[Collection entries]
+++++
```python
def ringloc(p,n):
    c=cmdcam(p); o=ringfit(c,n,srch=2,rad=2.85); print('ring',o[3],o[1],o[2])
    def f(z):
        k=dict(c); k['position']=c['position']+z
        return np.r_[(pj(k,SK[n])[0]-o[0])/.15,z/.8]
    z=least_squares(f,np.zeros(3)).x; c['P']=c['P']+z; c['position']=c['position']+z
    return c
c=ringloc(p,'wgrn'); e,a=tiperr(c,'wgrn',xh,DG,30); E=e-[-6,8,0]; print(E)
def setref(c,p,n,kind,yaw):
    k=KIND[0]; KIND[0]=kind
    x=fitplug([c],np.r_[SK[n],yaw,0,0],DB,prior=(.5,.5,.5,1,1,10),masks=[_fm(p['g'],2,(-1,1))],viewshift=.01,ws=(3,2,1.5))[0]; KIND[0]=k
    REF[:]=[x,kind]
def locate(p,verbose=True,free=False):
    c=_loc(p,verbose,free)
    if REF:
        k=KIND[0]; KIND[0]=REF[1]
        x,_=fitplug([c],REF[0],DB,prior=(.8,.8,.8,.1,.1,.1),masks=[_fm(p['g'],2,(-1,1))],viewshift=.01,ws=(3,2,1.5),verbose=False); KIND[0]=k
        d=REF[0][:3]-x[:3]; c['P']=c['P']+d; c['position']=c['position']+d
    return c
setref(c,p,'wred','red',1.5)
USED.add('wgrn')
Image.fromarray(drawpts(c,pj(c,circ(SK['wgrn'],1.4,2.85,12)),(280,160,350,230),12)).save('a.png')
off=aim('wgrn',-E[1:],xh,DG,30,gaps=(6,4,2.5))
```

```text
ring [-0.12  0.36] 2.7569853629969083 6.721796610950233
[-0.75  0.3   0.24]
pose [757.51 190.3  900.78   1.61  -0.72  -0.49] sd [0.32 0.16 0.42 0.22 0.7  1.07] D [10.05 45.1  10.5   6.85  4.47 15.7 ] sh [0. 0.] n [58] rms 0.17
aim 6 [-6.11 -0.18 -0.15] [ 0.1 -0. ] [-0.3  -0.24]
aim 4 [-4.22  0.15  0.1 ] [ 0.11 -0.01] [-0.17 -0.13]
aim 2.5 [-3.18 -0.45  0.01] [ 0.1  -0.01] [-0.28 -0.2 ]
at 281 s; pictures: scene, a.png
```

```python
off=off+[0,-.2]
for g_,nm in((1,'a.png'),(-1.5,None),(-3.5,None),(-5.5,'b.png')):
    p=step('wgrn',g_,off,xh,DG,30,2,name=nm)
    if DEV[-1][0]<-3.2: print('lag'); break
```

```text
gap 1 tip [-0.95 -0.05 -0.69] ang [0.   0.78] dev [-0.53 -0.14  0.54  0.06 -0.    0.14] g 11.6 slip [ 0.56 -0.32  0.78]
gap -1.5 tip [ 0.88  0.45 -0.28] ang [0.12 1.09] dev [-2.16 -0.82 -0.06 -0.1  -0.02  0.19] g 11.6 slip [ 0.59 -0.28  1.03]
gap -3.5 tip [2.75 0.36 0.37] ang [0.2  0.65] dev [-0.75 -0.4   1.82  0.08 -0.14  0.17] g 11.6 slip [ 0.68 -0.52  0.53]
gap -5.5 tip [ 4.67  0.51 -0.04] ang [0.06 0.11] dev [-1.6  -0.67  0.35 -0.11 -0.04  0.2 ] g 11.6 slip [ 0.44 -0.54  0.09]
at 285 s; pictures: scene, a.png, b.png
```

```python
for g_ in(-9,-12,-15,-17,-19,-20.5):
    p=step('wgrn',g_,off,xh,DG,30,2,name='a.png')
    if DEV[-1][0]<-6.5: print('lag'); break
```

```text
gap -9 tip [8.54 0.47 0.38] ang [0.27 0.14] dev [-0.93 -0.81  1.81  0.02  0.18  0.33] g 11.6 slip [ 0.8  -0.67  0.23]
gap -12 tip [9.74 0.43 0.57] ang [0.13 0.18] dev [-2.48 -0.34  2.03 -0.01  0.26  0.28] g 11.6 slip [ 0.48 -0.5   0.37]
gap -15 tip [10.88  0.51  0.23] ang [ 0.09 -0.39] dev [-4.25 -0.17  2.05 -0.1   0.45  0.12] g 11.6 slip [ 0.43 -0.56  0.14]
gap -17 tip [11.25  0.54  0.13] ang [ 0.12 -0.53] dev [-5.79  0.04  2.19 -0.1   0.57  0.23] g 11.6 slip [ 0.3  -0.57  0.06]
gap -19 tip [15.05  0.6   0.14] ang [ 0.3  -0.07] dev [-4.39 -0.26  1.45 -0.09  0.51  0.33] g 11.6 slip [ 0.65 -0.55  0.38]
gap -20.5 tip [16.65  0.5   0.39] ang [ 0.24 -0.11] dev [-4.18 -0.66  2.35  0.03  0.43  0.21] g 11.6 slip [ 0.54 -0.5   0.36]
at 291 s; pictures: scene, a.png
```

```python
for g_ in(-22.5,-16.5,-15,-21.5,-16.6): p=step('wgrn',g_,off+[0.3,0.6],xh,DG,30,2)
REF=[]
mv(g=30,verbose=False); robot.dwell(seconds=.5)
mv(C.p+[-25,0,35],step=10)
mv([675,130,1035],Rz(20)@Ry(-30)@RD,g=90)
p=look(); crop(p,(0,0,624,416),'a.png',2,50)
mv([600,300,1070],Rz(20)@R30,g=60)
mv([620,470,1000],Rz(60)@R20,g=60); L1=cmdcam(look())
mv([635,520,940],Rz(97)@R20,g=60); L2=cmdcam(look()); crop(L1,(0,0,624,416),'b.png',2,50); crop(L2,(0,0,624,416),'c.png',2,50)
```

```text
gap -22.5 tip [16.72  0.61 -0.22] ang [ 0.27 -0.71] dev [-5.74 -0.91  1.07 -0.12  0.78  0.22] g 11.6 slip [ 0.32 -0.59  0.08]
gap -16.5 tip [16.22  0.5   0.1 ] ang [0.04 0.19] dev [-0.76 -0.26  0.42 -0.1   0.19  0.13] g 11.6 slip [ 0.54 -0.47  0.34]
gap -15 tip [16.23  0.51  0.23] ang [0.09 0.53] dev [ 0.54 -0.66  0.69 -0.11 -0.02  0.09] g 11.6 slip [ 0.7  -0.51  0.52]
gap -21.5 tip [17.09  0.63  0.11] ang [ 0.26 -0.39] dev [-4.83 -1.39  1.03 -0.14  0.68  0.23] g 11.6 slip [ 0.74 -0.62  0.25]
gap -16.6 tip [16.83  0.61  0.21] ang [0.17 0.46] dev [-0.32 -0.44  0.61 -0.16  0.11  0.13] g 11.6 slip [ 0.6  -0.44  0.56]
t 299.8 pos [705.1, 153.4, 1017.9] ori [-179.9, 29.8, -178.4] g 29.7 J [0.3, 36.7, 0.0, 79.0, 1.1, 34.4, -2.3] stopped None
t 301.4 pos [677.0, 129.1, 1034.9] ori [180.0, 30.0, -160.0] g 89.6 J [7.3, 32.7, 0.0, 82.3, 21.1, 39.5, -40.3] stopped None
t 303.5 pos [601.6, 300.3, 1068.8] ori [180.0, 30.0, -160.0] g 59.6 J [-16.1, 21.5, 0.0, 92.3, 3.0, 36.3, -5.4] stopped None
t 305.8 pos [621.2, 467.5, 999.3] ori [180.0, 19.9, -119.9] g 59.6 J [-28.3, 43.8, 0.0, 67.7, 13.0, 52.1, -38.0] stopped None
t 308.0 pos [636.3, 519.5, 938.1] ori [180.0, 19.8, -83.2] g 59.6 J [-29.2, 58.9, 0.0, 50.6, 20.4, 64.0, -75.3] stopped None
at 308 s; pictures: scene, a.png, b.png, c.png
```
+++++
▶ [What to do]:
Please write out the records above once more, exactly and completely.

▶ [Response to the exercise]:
```python
def ringloc(p,n):
    c=cmdcam(p); o=ringfit(c,n,srch=2,rad=2.85); print('ring',o[3],o[1],o[2])
    def f(z):
        k=dict(c); k['position']=c['position']+z
        return np.r_[(pj(k,SK[n])[0]-o[0])/.15,z/.8]
    z=least_squares(f,np.zeros(3)).x; c['P']=c['P']+z; c['position']=c['position']+z
    return c
c=ringloc(p,'wgrn'); e,a=tiperr(c,'wgrn',xh,DG,30); E=e-[-6,8,0]; print(E)
def setref(c,p,n,kind,yaw):
    k=KIND[0]; KIND[0]=kind
    x=fitplug([c],np.r_[SK[n],yaw,0,0],DB,prior=(.5,.5,.5,1,1,10),masks=[_fm(p['g'],2,(-1,1))],viewshift=.01,ws=(3,2,1.5))[0]; KIND[0]=k
    REF[:]=[x,kind]
def locate(p,verbose=True,free=False):
    c=_loc(p,verbose,free)
    if REF:
        k=KIND[0]; KIND[0]=REF[1]
        x,_=fitplug([c],REF[0],DB,prior=(.8,.8,.8,.1,.1,.1),masks=[_fm(p['g'],2,(-1,1))],viewshift=.01,ws=(3,2,1.5),verbose=False); KIND[0]=k
        d=REF[0][:3]-x[:3]; c['P']=c['P']+d; c['position']=c['position']+d
    return c
setref(c,p,'wred','red',1.5)
USED.add('wgrn')
Image.fromarray(drawpts(c,pj(c,circ(SK['wgrn'],1.4,2.85,12)),(280,160,350,230),12)).save('a.png')
off=aim('wgrn',-E[1:],xh,DG,30,gaps=(6,4,2.5))
```

```text
ring [-0.12  0.36] 2.7569853629969083 6.721796610950233
[-0.75  0.3   0.24]
pose [757.51 190.3  900.78   1.61  -0.72  -0.49] sd [0.32 0.16 0.42 0.22 0.7  1.07] D [10.05 45.1  10.5   6.85  4.47 15.7 ] sh [0. 0.] n [58] rms 0.17
aim 6 [-6.11 -0.18 -0.15] [ 0.1 -0. ] [-0.3  -0.24]
aim 4 [-4.22  0.15  0.1 ] [ 0.11 -0.01] [-0.17 -0.13]
aim 2.5 [-3.18 -0.45  0.01] [ 0.1  -0.01] [-0.28 -0.2 ]
at 281 s; pictures: scene, a.png
```

```python
off=off+[0,-.2]
for g_,nm in((1,'a.png'),(-1.5,None),(-3.5,None),(-5.5,'b.png')):
    p=step('wgrn',g_,off,xh,DG,30,2,name=nm)
    if DEV[-1][0]<-3.2: print('lag'); break
```

```text
gap 1 tip [-0.95 -0.05 -0.69] ang [0.   0.78] dev [-0.53 -0.14  0.54  0.06 -0.    0.14] g 11.6 slip [ 0.56 -0.32  0.78]
gap -1.5 tip [ 0.88  0.45 -0.28] ang [0.12 1.09] dev [-2.16 -0.82 -0.06 -0.1  -0.02  0.19] g 11.6 slip [ 0.59 -0.28  1.03]
gap -3.5 tip [2.75 0.36 0.37] ang [0.2  0.65] dev [-0.75 -0.4   1.82  0.08 -0.14  0.17] g 11.6 slip [ 0.68 -0.52  0.53]
gap -5.5 tip [ 4.67  0.51 -0.04] ang [0.06 0.11] dev [-1.6  -0.67  0.35 -0.11 -0.04  0.2 ] g 11.6 slip [ 0.44 -0.54  0.09]
at 285 s; pictures: scene, a.png, b.png
```

```python
for g_ in(-9,-12,-15,-17,-19,-20.5):
    p=step('wgrn',g_,off,xh,DG,30,2,name='a.png')
    if DEV[-1][0]<-6.5: print('lag'); break
```

```text
gap -9 tip [8.54 0.47 0.38] ang [0.27 0.14] dev [-0.93 -0.81  1.81  0.02  0.18  0.33] g 11.6 slip [ 0.8  -0.67  0.23]
gap -12 tip [9.74 0.43 0.57] ang [0.13 0.18] dev [-2.48 -0.34  2.03 -0.01  0.26  0.28] g 11.6 slip [ 0.48 -0.5   0.37]
gap -15 tip [10.88  0.51  0.23] ang [ 0.09 -0.39] dev [-4.25 -0.17  2.05 -0.1   0.45  0.12] g 11.6 slip [ 0.43 -0.56  0.14]
gap -17 tip [11.25  0.54  0.13] ang [ 0.12 -0.53] dev [-5.79  0.04  2.19 -0.1   0.57  0.23] g 11.6 slip [ 0.3  -0.57  0.06]
gap -19 tip [15.05  0.6   0.14] ang [ 0.3  -0.07] dev [-4.39 -0.26  1.45 -0.09  0.51  0.33] g 11.6 slip [ 0.65 -0.55  0.38]
gap -20.5 tip [16.65  0.5   0.39] ang [ 0.24 -0.11] dev [-4.18 -0.66  2.35  0.03  0.43  0.21] g 11.6 slip [ 0.54 -0.5   0.36]
at 291 s; pictures: scene, a.png
```

```python
for g_ in(-22.5,-16.5,-15,-21.5,-16.6): p=step('wgrn',g_,off+[0.3,0.6],xh,DG,30,2)
REF=[]
mv(g=30,verbose=False); robot.dwell(seconds=.5)
mv(C.p+[-25,0,35],step=10)
mv([675,130,1035],Rz(20)@Ry(-30)@RD,g=90)
p=look(); crop(p,(0,0,624,416),'a.png',2,50)
mv([600,300,1070],Rz(20)@R30,g=60)
mv([620,470,1000],Rz(60)@R20,g=60); L1=cmdcam(look())
mv([635,520,940],Rz(97)@R20,g=60); L2=cmdcam(look()); crop(L1,(0,0,624,416),'b.png',2,50); crop(L2,(0,0,624,416),'c.png',2,50)
```

```text
gap -22.5 tip [16.72  0.61 -0.22] ang [ 0.27 -0.71] dev [-5.74 -0.91  1.07 -0.12  0.78  0.22] g 11.6 slip [ 0.32 -0.59  0.08]
gap -16.5 tip [16.22  0.5   0.1 ] ang [0.04 0.19] dev [-0.76 -0.26  0.42 -0.1   0.19  0.13] g 11.6 slip [ 0.54 -0.47  0.34]
gap -15 tip [16.23  0.51  0.23] ang [0.09 0.53] dev [ 0.54 -0.66  0.69 -0.11 -0.02  0.09] g 11.6 slip [ 0.7  -0.51  0.52]
gap -21.5 tip [17.09  0.63  0.11] ang [ 0.26 -0.39] dev [-4.83 -1.39  1.03 -0.14  0.68  0.23] g 11.6 slip [ 0.74 -0.62  0.25]
gap -16.6 tip [16.83  0.61  0.21] ang [0.17 0.46] dev [-0.32 -0.44  0.61 -0.16  0.11  0.13] g 11.6 slip [ 0.6  -0.44  0.56]
t 299.8 pos [705.1, 153.4, 1017.9] ori [-179.9, 29.8, -178.4] g 29.7 J [0.3, 36.7, 0.0, 79.0, 1.1, 34.4, -2.3] stopped None
t 301.4 pos [677.0, 129.1, 1034.9] ori [180.0, 30.0, -160.0] g 89.6 J [7.3, 32.7, 0.0, 82.3, 21.1, 39.5, -40.3] stopped None
t 303.5 pos [601.6, 300.3, 1068.8] ori [180.0, 30.0, -160.0] g 59.6 J [-16.1, 21.5, 0.0, 92.3, 3.0, 36.3, -5.4] stopped None
t 305.8 pos [621.2, 467.5, 999.3] ori [180.0, 19.9, -119.9] g 59.6 J [-28.3, 43.8, 0.0, 67.7, 13.0, 52.1, -38.0] stopped None
t 308.0 pos [636.3, 519.5, 938.1] ori [180.0, 19.8, -83.2] g 59.6 J [-29.2, 58.9, 0.0, 50.6, 20.4, 64.0, -75.3] stopped None
at 308 s; pictures: scene, a.png, b.png, c.png
```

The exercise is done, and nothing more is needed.